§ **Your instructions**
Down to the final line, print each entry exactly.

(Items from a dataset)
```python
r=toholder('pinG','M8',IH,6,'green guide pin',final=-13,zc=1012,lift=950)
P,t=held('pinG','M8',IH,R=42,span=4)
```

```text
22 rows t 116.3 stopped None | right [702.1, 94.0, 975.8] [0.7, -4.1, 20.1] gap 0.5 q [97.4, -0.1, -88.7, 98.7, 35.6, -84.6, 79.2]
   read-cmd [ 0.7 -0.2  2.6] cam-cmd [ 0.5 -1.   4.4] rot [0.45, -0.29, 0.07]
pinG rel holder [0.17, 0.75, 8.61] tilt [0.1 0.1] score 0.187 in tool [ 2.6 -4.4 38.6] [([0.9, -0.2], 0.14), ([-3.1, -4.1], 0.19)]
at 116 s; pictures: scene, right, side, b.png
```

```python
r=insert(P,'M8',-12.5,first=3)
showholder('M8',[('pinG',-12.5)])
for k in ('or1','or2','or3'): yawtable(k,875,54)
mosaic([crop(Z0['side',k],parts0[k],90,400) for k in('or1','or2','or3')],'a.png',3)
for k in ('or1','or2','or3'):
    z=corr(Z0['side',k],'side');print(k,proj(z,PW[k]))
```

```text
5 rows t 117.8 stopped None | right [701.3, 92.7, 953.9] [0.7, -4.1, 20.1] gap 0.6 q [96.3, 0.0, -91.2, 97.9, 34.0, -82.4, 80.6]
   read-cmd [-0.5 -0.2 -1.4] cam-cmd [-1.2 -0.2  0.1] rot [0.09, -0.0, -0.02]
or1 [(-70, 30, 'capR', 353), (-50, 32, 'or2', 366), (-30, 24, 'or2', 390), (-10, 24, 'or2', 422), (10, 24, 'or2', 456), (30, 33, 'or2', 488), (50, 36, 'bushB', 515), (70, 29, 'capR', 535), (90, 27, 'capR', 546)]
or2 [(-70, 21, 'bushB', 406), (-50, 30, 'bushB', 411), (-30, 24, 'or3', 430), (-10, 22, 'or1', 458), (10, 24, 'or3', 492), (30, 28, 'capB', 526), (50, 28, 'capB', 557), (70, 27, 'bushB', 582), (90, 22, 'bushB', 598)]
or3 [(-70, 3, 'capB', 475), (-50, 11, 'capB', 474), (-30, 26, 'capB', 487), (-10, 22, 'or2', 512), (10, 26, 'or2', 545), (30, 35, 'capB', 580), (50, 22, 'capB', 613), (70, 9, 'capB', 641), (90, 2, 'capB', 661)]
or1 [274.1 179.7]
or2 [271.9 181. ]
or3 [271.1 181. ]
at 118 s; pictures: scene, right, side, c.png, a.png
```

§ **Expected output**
```python
r=toholder('pinG','M8',IH,6,'green guide pin',final=-13,zc=1012,lift=950)
P,t=held('pinG','M8',IH,R=42,span=4)
```

```text
22 rows t 116.3 stopped None | right [702.1, 94.0, 975.8] [0.7, -4.1, 20.1] gap 0.5 q [97.4, -0.1, -88.7, 98.7, 35.6, -84.6, 79.2]
   read-cmd [ 0.7 -0.2  2.6] cam-cmd [ 0.5 -1.   4.4] rot [0.45, -0.29, 0.07]
pinG rel holder [0.17, 0.75, 8.61] tilt [0.1 0.1] score 0.187 in tool [ 2.6 -4.4 38.6] [([0.9, -0.2], 0.14), ([-3.1, -4.1], 0.19)]
at 116 s; pictures: scene, right, side, b.png
```

```python
r=insert(P,'M8',-12.5,first=3)
showholder('M8',[('pinG',-12.5)])
for k in ('or1','or2','or3'): yawtable(k,875,54)
mosaic([crop(Z0['side',k],parts0[k],90,400) for k in('or1','or2','or3')],'a.png',3)
for k in ('or1','or2','or3'):
    z=corr(Z0['side',k],'side');print(k,proj(z,PW[k]))
```

```text
5 rows t 117.8 stopped None | right [701.3, 92.7, 953.9] [0.7, -4.1, 20.1] gap 0.6 q [96.3, 0.0, -91.2, 97.9, 34.0, -82.4, 80.6]
   read-cmd [-0.5 -0.2 -1.4] cam-cmd [-1.2 -0.2  0.1] rot [0.09, -0.0, -0.02]
or1 [(-70, 30, 'capR', 353), (-50, 32, 'or2', 366), (-30, 24, 'or2', 390), (-10, 24, 'or2', 422), (10, 24, 'or2', 456), (30, 33, 'or2', 488), (50, 36, 'bushB', 515), (70, 29, 'capR', 535), (90, 27, 'capR', 546)]
or2 [(-70, 21, 'bushB', 406), (-50, 30, 'bushB', 411), (-30, 24, 'or3', 430), (-10, 22, 'or1', 458), (10, 24, 'or3', 492), (30, 28, 'capB', 526), (50, 28, 'capB', 557), (70, 27, 'bushB', 582), (90, 22, 'bushB', 598)]
or3 [(-70, 3, 'capB', 475), (-50, 11, 'capB', 474), (-30, 26, 'capB', 487), (-10, 22, 'or2', 512), (10, 26, 'or2', 545), (30, 35, 'capB', 580), (50, 22, 'capB', 613), (70, 9, 'capB', 641), (90, 2, 'capB', 661)]
or1 [274.1 179.7]
or2 [271.9 181. ]
or3 [271.1 181. ]
at 118 s; pictures: scene, right, side, c.png, a.png
```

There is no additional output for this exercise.